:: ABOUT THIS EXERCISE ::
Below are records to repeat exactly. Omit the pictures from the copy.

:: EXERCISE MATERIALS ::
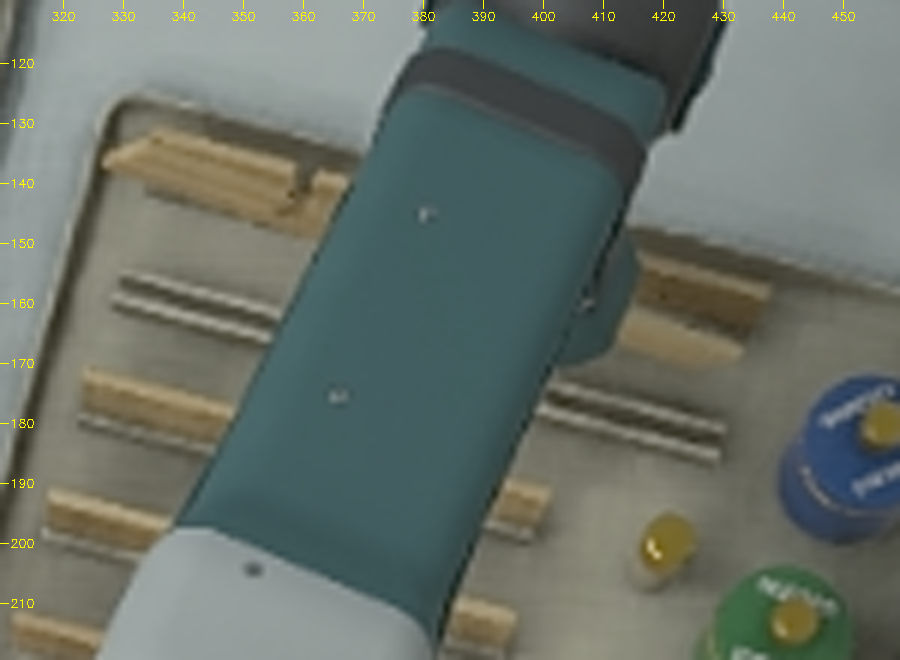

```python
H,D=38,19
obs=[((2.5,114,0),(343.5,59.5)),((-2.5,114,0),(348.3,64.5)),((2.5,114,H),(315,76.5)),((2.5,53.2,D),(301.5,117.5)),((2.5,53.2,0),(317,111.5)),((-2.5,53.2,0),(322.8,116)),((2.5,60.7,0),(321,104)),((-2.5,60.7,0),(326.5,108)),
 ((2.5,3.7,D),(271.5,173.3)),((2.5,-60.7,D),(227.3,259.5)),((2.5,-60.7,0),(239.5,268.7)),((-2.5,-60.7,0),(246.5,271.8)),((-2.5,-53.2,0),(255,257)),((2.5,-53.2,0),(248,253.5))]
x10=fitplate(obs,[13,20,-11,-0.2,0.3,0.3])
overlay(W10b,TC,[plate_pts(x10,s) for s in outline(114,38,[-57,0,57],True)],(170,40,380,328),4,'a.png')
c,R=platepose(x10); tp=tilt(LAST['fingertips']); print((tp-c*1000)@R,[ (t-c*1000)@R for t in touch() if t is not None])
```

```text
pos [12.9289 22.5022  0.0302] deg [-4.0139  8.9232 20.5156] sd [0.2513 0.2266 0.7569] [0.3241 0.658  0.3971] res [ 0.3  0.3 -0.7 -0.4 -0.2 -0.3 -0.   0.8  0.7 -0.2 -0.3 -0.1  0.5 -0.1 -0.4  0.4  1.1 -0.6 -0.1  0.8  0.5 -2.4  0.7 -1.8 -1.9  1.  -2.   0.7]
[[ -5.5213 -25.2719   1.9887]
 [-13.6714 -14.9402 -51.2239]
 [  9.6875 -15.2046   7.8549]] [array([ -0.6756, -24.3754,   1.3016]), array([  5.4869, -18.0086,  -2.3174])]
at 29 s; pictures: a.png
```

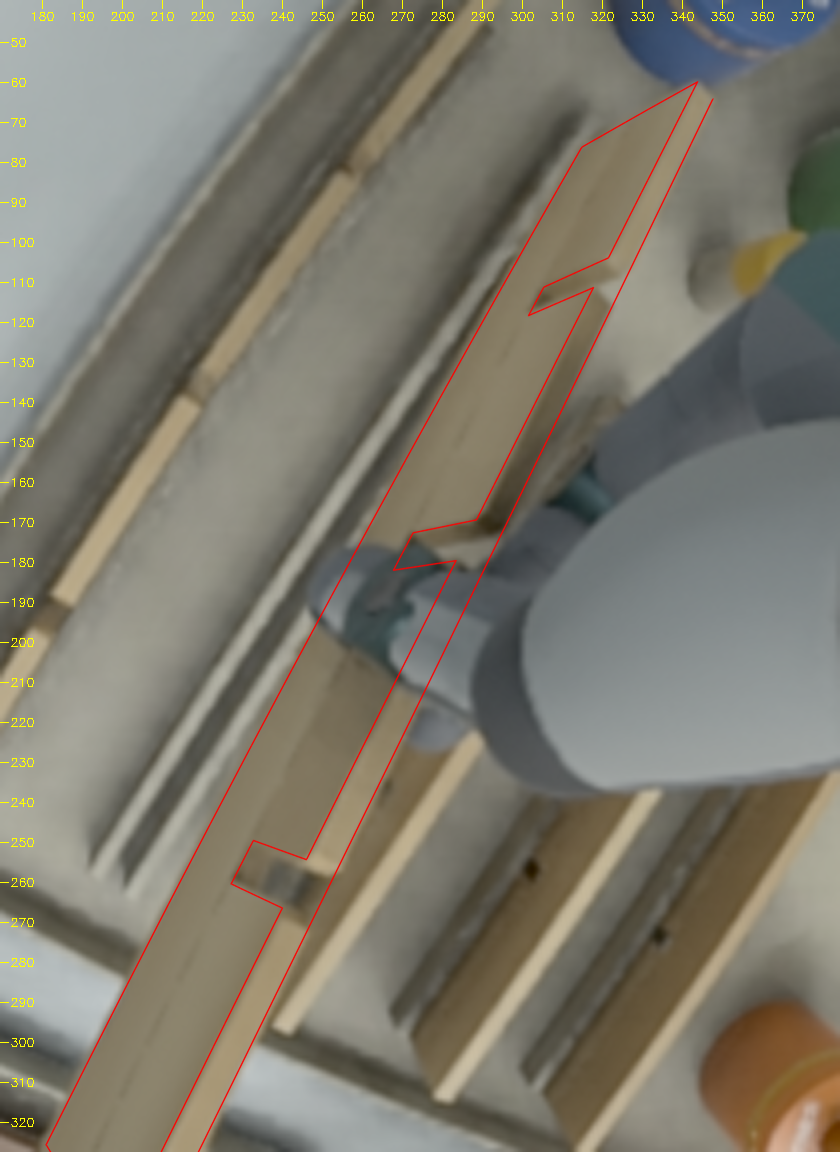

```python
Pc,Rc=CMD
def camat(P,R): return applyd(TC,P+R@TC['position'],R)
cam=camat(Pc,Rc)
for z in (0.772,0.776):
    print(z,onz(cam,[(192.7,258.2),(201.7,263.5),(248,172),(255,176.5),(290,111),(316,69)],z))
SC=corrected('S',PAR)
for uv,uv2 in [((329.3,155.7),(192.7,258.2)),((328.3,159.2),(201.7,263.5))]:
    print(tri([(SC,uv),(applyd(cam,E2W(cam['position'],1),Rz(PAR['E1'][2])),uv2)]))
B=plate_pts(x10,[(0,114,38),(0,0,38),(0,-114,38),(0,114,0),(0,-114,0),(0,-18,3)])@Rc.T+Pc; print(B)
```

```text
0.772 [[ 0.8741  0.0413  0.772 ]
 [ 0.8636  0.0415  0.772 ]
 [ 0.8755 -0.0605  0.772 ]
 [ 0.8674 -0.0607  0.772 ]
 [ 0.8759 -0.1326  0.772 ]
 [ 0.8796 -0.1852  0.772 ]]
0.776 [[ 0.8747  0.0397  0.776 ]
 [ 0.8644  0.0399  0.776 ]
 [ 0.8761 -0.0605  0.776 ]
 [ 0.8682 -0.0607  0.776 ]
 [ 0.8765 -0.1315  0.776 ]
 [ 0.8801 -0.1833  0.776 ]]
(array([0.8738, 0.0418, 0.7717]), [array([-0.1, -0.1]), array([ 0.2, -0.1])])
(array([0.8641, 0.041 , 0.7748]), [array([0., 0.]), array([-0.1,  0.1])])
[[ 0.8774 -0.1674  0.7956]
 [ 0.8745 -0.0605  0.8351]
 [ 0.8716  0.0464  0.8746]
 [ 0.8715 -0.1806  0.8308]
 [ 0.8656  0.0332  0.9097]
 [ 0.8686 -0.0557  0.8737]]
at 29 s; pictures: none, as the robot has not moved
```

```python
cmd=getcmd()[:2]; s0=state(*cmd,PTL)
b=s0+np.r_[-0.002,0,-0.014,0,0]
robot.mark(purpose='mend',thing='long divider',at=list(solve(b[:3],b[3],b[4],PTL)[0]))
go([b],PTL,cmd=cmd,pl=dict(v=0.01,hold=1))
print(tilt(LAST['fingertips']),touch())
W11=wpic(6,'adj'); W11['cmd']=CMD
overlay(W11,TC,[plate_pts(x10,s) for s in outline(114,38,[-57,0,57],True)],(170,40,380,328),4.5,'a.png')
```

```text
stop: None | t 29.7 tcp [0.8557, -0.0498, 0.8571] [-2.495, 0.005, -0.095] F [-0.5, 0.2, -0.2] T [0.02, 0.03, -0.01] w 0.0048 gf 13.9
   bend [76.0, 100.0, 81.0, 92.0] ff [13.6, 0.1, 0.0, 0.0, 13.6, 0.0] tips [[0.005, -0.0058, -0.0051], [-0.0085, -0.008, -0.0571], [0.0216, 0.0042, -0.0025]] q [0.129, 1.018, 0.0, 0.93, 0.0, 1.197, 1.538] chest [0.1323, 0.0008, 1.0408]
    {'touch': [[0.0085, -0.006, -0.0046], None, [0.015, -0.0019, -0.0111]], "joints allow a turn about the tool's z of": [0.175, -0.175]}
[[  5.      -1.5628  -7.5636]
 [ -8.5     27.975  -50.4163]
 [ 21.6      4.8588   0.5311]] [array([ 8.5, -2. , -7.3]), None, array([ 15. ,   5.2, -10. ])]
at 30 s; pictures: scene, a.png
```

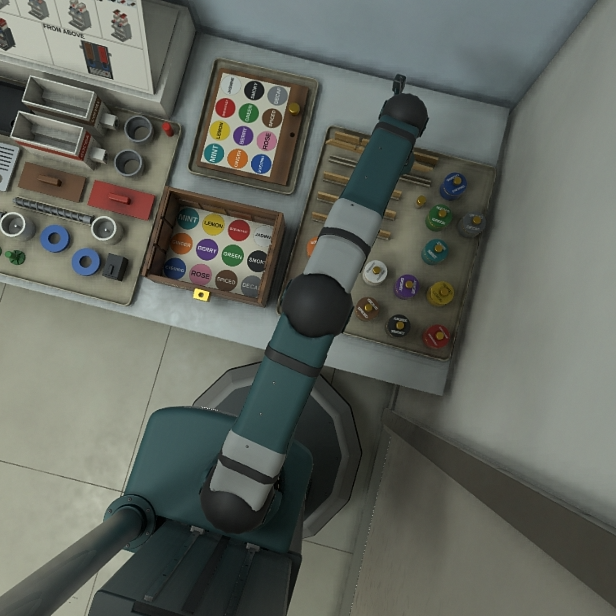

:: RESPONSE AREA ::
```python
H,D=38,19
obs=[((2.5,114,0),(343.5,59.5)),((-2.5,114,0),(348.3,64.5)),((2.5,114,H),(315,76.5)),((2.5,53.2,D),(301.5,117.5)),((2.5,53.2,0),(317,111.5)),((-2.5,53.2,0),(322.8,116)),((2.5,60.7,0),(321,104)),((-2.5,60.7,0),(326.5,108)),
 ((2.5,3.7,D),(271.5,173.3)),((2.5,-60.7,D),(227.3,259.5)),((2.5,-60.7,0),(239.5,268.7)),((-2.5,-60.7,0),(246.5,271.8)),((-2.5,-53.2,0),(255,257)),((2.5,-53.2,0),(248,253.5))]
x10=fitplate(obs,[13,20,-11,-0.2,0.3,0.3])
overlay(W10b,TC,[plate_pts(x10,s) for s in outline(114,38,[-57,0,57],True)],(170,40,380,328),4,'a.png')
c,R=platepose(x10); tp=tilt(LAST['fingertips']); print((tp-c*1000)@R,[ (t-c*1000)@R for t in touch() if t is not None])
```

```text
pos [12.9289 22.5022  0.0302] deg [-4.0139  8.9232 20.5156] sd [0.2513 0.2266 0.7569] [0.3241 0.658  0.3971] res [ 0.3  0.3 -0.7 -0.4 -0.2 -0.3 -0.   0.8  0.7 -0.2 -0.3 -0.1  0.5 -0.1 -0.4  0.4  1.1 -0.6 -0.1  0.8  0.5 -2.4  0.7 -1.8 -1.9  1.  -2.   0.7]
[[ -5.5213 -25.2719   1.9887]
 [-13.6714 -14.9402 -51.2239]
 [  9.6875 -15.2046   7.8549]] [array([ -0.6756, -24.3754,   1.3016]), array([  5.4869, -18.0086,  -2.3174])]
at 29 s; pictures: a.png
```


```python
Pc,Rc=CMD
def camat(P,R): return applyd(TC,P+R@TC['position'],R)
cam=camat(Pc,Rc)
for z in (0.772,0.776):
    print(z,onz(cam,[(192.7,258.2),(201.7,263.5),(248,172),(255,176.5),(290,111),(316,69)],z))
SC=corrected('S',PAR)
for uv,uv2 in [((329.3,155.7),(192.7,258.2)),((328.3,159.2),(201.7,263.5))]:
    print(tri([(SC,uv),(applyd(cam,E2W(cam['position'],1),Rz(PAR['E1'][2])),uv2)]))
B=plate_pts(x10,[(0,114,38),(0,0,38),(0,-114,38),(0,114,0),(0,-114,0),(0,-18,3)])@Rc.T+Pc; print(B)
```

```text
0.772 [[ 0.8741  0.0413  0.772 ]
 [ 0.8636  0.0415  0.772 ]
 [ 0.8755 -0.0605  0.772 ]
 [ 0.8674 -0.0607  0.772 ]
 [ 0.8759 -0.1326  0.772 ]
 [ 0.8796 -0.1852  0.772 ]]
0.776 [[ 0.8747  0.0397  0.776 ]
 [ 0.8644  0.0399  0.776 ]
 [ 0.8761 -0.0605  0.776 ]
 [ 0.8682 -0.0607  0.776 ]
 [ 0.8765 -0.1315  0.776 ]
 [ 0.8801 -0.1833  0.776 ]]
(array([0.8738, 0.0418, 0.7717]), [array([-0.1, -0.1]), array([ 0.2, -0.1])])
(array([0.8641, 0.041 , 0.7748]), [array([0., 0.]), array([-0.1,  0.1])])
[[ 0.8774 -0.1674  0.7956]
 [ 0.8745 -0.0605  0.8351]
 [ 0.8716  0.0464  0.8746]
 [ 0.8715 -0.1806  0.8308]
 [ 0.8656  0.0332  0.9097]
 [ 0.8686 -0.0557  0.8737]]
at 29 s; pictures: none, as the robot has not moved
```

```python
cmd=getcmd()[:2]; s0=state(*cmd,PTL)
b=s0+np.r_[-0.002,0,-0.014,0,0]
robot.mark(purpose='mend',thing='long divider',at=list(solve(b[:3],b[3],b[4],PTL)[0]))
go([b],PTL,cmd=cmd,pl=dict(v=0.01,hold=1))
print(tilt(LAST['fingertips']),touch())
W11=wpic(6,'adj'); W11['cmd']=CMD
overlay(W11,TC,[plate_pts(x10,s) for s in outline(114,38,[-57,0,57],True)],(170,40,380,328),4.5,'a.png')
```

```text
stop: None | t 29.7 tcp [0.8557, -0.0498, 0.8571] [-2.495, 0.005, -0.095] F [-0.5, 0.2, -0.2] T [0.02, 0.03, -0.01] w 0.0048 gf 13.9
   bend [76.0, 100.0, 81.0, 92.0] ff [13.6, 0.1, 0.0, 0.0, 13.6, 0.0] tips [[0.005, -0.0058, -0.0051], [-0.0085, -0.008, -0.0571], [0.0216, 0.0042, -0.0025]] q [0.129, 1.018, 0.0, 0.93, 0.0, 1.197, 1.538] chest [0.1323, 0.0008, 1.0408]
    {'touch': [[0.0085, -0.006, -0.0046], None, [0.015, -0.0019, -0.0111]], "joints allow a turn about the tool's z of": [0.175, -0.175]}
[[  5.      -1.5628  -7.5636]
 [ -8.5     27.975  -50.4163]
 [ 21.6      4.8588   0.5311]] [array([ 8.5, -2. , -7.3]), None, array([ 15. ,   5.2, -10. ])]
at 30 s; pictures: scene, a.png
```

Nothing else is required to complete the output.